IV. QUAL É O RESULTADO DA MANSIDÃO?
1. Uma profunda e gloriosa felicidade
Jesus diz que os mansos são felizes,
bem-aventurados. A palavra Macarios era usada pelos gregos para descrever a
felicidade dos deuses. É uma felicidade plena, completa, independente das
circunstâncias, baseada num relacionamento íntimo e permanente com o Deus vivo.
2. A herança da terra no tempo
Mesmo sendo estrangeiro na terra (Hb 11:37), os
mansos são aqueles que herdam a terra. Eles comem o melhor dessa terra. O ímpio
tem a posse temporal da terra, mas o manso usufrue as benesses da terra.
Nesse sentido, os mansos já são herdeiros da
terra, na vida presente. Ele é uma pessoa satisfeita. Sente-se contente. Ele
nada tem, mas possui tudo. Paulo diz: “entristecidos, mas sempre alegres;
pobres, mas enriquecendo a muitos; nada tendo, mas possuindo tudo” (2 Co 6:10).
Paulo diz: “Eu aprendi a viver contente em toda e qualquer situação. Eu tudo
posso naquele que me fortalece” (Fp 4:11-13).
O manso é cidadão do céu. O manso é filho de
Deus. O manso é herdeiro de Deus e co-herdeiro com Cristo. Do Senhor é a terra
e a sua plenitude. Tudo que pertence ao Pai, pertence ao filho (1 Co 3:21-23).
Os mansos são os verdadeiros herdeiros de tudo o que é do Pai.
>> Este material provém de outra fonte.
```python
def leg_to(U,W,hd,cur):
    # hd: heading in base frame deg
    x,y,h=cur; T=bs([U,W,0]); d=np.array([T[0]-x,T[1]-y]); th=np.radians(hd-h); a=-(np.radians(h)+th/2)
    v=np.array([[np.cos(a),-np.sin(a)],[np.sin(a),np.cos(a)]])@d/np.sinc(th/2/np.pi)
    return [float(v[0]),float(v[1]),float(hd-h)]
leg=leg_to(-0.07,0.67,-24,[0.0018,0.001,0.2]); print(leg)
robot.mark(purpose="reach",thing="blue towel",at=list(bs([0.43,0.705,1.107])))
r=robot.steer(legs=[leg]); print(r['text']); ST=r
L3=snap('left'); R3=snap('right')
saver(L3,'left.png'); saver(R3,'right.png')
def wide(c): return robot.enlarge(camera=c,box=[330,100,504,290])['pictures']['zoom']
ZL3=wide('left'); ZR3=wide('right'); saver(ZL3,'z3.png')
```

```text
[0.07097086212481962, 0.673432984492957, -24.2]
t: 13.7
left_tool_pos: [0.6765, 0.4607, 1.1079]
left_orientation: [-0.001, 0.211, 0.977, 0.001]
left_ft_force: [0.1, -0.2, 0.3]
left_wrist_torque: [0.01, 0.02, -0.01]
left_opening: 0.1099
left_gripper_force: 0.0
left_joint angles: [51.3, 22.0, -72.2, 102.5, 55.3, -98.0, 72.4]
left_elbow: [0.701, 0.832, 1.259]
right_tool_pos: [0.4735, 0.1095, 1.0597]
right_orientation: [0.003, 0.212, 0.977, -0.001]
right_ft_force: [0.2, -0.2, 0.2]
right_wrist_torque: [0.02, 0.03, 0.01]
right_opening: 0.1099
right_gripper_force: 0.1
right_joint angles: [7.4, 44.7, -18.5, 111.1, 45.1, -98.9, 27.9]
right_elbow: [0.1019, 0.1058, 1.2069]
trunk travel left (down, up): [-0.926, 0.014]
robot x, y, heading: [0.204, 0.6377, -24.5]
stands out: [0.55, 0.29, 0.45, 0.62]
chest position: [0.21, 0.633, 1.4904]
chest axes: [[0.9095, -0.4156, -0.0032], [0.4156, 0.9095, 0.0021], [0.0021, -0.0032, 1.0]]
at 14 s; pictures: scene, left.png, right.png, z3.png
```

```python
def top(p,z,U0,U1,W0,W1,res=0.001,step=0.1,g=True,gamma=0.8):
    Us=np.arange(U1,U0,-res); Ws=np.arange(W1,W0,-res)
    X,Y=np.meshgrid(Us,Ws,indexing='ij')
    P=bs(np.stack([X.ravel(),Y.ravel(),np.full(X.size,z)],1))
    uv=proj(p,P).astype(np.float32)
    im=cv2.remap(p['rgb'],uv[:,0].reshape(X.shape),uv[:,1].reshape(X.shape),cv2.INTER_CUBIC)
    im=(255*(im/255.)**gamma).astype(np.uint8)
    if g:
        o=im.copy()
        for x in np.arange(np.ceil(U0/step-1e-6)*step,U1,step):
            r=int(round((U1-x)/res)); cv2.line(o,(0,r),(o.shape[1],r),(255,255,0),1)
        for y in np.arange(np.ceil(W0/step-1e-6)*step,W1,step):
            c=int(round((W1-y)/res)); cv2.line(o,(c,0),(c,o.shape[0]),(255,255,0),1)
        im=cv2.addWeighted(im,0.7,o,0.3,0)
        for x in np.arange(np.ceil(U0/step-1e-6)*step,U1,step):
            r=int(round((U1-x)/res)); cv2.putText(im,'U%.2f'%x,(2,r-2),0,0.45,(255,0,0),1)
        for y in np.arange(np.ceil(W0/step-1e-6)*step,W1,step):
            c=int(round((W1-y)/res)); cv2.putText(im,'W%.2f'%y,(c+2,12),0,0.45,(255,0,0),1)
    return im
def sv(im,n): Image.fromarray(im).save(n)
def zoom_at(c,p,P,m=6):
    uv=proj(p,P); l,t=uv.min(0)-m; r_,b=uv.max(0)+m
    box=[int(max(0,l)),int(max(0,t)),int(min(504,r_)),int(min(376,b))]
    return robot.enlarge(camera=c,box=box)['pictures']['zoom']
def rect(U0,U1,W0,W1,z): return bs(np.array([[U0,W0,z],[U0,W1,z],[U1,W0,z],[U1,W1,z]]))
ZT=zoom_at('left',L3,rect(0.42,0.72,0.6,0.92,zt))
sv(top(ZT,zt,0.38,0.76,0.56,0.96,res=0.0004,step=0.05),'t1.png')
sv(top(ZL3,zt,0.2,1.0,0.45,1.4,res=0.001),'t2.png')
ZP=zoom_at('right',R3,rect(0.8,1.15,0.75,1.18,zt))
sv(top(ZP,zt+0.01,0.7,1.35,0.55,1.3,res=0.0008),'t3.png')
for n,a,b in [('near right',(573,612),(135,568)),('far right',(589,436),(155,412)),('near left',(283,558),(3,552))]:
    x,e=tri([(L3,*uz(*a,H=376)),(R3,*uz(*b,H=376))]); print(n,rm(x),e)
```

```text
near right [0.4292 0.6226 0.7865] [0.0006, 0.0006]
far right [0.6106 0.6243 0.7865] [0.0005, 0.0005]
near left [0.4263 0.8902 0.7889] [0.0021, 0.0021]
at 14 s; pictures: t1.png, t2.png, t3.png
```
Receberemos a
herança original de domínio sobre a terra que Deus deu a Adão. É a reconquista
do paraíso.
Eles conquistam a terra não pelas armas, não
pela força, mas por herança. O manso herda as bênçãos da terra. O ímpio pode
ter abundância de dinheiro, mas o manso tem abundância de paz (Sl 37:11). O
ímpio não tem o que parece ter. Ele tem propriedades, terras, mas não pode
levar nada, não herda nada. Mas o manso, mesmo desprovido agora, tem a herança,
a posse eterna de tudo o que é do Pai.
3. A herança da nova terra e do novo céu na eternidade
O manso desfrutará da terra restaurada,
redimida do seu cativeiro. Ele habitará no novo céu e na nova terra (Ap
21:2-3). Ele reinará com Cristo sobre a terra.
O manso não apenas herda a terra, mas também o
céu. O manso tem a terra apenas como a sua casa de inverno, mas tem no céu uma
mansão permanente, eterna, casa feita não por mãos, eterna no céu.